The special agent's further path lay in the USA. There the writer met a man for whom the writer carried his love throughout his entire life. This man was Frederick Gerald Haxton, an American born in San Francisco but raised in England, who later became his personal secretary and lover. Maugham was bisexual. The writer, Beverly Nicolet, one of his old friends, testifies: "Maugham was not a 'pure' homosexual. He, of course, had affairs with women, and there were no signs of feminine behavior or feminine manners."

Maugham: “Let those who like me accept me as I am, and let the rest not accept me at all.”

Maugham had affairs with famous women - with Violet Hunt, a famous feminist, editor of the magazine "Free Woman"; with Sasha Kropotkin, daughter of Peter Kropotkin, a famous Russian anarchist who was living in exile in London at the time.

But only two women played an important role in Maugham's life. The first was Ethelwyn Jones, daughter of the famous playwright, better known as Sue Jones. Maugham loved her very much. He called her Rosie, and it was under this name that she entered as one of the characters in his novel Pies and Beer. When Maugham met her, she had recently divorced her husband and was already happy with the popular actress. At first he didn’t want to marry her, and when he proposed to her, he was stunned - she refused him. It turned out that Sue was already pregnant by another man, the son of the Earl of Antrim. Soon she married him.

Another woman writer was Cyrie Barnardo Wellcome; her father was widely known for founding a network of shelters for homeless children. Maugham met her in 1911. Sairi already had experience of an unsuccessful family life. After some time, Cyri and Maugham were already inseparable. They had a daughter, whom they named Elizabeth. Sairee's husband found out about her relationship with Maugham and filed for divorce. Sairi attempted suicide, but survived. When Cyri divorced, Maugham did what he considered the only correct way out of the situation: he married her. Cyri actually loved Maugham, and he quickly lost interest in her. In one of his letters, he wrote: “I married you because I thought that this was the only thing I could do for you and for Elizabeth, to give you happiness and security. I did not marry you because that he loved you so much, and you know it very well.” Soon Maugham and Siri began to live separately. She became a famous interior designer. A few years later, Sayri filed for divorce, and was granted it in 1929.

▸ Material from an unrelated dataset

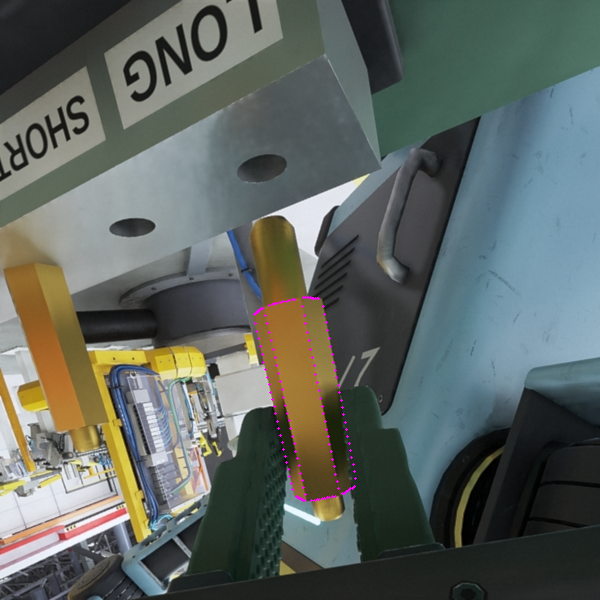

Maugham: “I have loved many women, but I have never known the bliss of mutual love.”

Throughout all this time, Maugham did not stop writing.

A real breakthrough was the almost autobiographical novel “On Human Slavery” (Russian translation of “The Burden of Human Passions”, 1915), which is considered Maugham’s best work. The original title of the book, "Beauty for Ashes" (a quote from the prophet Isaiah), was previously used by someone and therefore was replaced. “On Human Slavery” is the title of one of the chapters of Spinoza’s Ethics.

The novel initially received unfavorable reviews from critics in both America and England. Only the influential critic and writer, Theodore Dreiser, appreciated the new novel, calling it a work of genius and even comparing it to a Beethoven symphony. This summary catapulted the book to unprecedented heights, and the novel has been in print ever since. The close relationship between the fictional and the non-fictional became Maugham's trademark. A little later, in 1938, he admitted: “Reality and fiction are so mixed up in my work that now, looking back, I can hardly distinguish one from the other.”

In 1916, Maugham traveled to Polynesia to collect material for his future novel The Moon and the Penny (1919), based on the biography of Paul Gauguin. “I found beauty and romance, but I also found something I never expected: a new me.” These travels were to forever establish the writer in the popular imagination as a chronicler of the last days of colonialism in India, Southeast Asia, China and the Pacific.

In 1922, Maugham appeared on Chinese television with his book of 58 mini-stories collected during his 1920 travels through China and Hong Kong.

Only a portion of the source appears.